Figure 4. Zebrafish Syx is closely related to mammalian Syx1b and expressed from epibolic stages.

(A) Zebrafish Syx interacts with mouse Rnd3 via its RBD domain (residues 173–246). (B) Expression of Syx and Rnds mRNA. RT-PCR analysis showing mRNA transcript profiles of zebrafish Syx, Rnd3a and Rnd3b at different developmental stages indicated. Primers to Syx (nucleotide 2640–3120) (XM001923778), Rnd3a (nucleotide 1–732) (BC059452) and Rnd3b (nucleotide 1–672) (BC076009) were used. (C) Schematic representation of zebrafish Syx, including the conserved RBD, DH/PH domains and PDZ-binding motif. The N-terminal region of zebrafish Syx resembles more closely to mammalian Syx1b than the published Syx1a. Conserved residues are in light grey and identical residues in dark grey. The zinc finger motif is underlined and the conserved cysteine residues marked (*). Database numbers for zebrafish Syx (XM_686228.1), mouse Syx1b (B1AS67), human Syx1b (094827), mouse Syx1a (AAU04953) and human Syx1a (AK299523) are in brackets. (D) RT-PCR revelas that Syx 1b is more highly expressed in mouse NIE115, ES and human HeLa cells. RT-PCR from alternative start sites to a common downstream primer (nucleotide 495).

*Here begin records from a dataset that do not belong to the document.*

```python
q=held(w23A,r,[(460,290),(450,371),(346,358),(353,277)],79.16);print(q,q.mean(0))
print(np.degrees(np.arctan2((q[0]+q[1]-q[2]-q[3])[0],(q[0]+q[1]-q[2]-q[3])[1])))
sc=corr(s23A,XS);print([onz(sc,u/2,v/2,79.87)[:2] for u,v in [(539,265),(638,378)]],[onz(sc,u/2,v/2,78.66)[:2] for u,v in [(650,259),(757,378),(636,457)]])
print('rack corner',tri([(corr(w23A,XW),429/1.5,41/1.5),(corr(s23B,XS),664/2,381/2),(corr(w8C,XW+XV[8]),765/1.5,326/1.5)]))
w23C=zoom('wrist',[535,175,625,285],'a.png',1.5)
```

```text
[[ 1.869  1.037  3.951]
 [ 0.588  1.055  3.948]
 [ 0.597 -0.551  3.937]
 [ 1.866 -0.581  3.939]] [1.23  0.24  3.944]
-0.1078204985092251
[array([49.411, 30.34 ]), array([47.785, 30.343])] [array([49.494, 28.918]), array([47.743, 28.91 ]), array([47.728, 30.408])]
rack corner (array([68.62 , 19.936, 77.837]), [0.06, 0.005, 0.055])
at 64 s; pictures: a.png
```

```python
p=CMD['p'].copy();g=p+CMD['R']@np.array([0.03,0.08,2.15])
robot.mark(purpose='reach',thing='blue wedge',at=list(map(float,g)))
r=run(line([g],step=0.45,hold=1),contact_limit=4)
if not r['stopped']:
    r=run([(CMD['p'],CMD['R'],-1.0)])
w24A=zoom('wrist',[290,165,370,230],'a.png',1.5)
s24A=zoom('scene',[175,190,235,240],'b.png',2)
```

Figure 5. Loss of Syx causes gastrulation defects and death that can be rescued by mouse Syx1b mRNA.

(A) Typical phenotypes observed in zebrafish embryos at 16 and 25 hpf. At 16 hpf, Syx depleted embryos displayed shortened AP axis, indicative of gastrulation defects. Co-injection of Syx MO with mouse Syx1b mRNA reduced both death and gastrulation defects. Co-injection of Syx E164A/R165D mRNA was more effective than wildtype (WT) Syx. At 25 hpf, Syx morphants had shorter body length and kinky tail (though most died). Rescued phenotypes of WT and E164A/R165D at 25 hpf resembled un-injected controls. (B and C) Quantification of embryos (n is the total number scored) showing penetrance of Syx morphants and rescue through co-injection of Syx1b WT or E164A/R165D RNA at 16 and 25 hpf.

Figure 6. A model of the interplay between RhoA and Rnd3 pathways.

Syx-mediated RhoA signaling regulates CE movements in zebrafish via ROK and DAAM1. Rnd3 can down-regulate RhoA function by activating p190 RhoGAP or inhibiting Syx.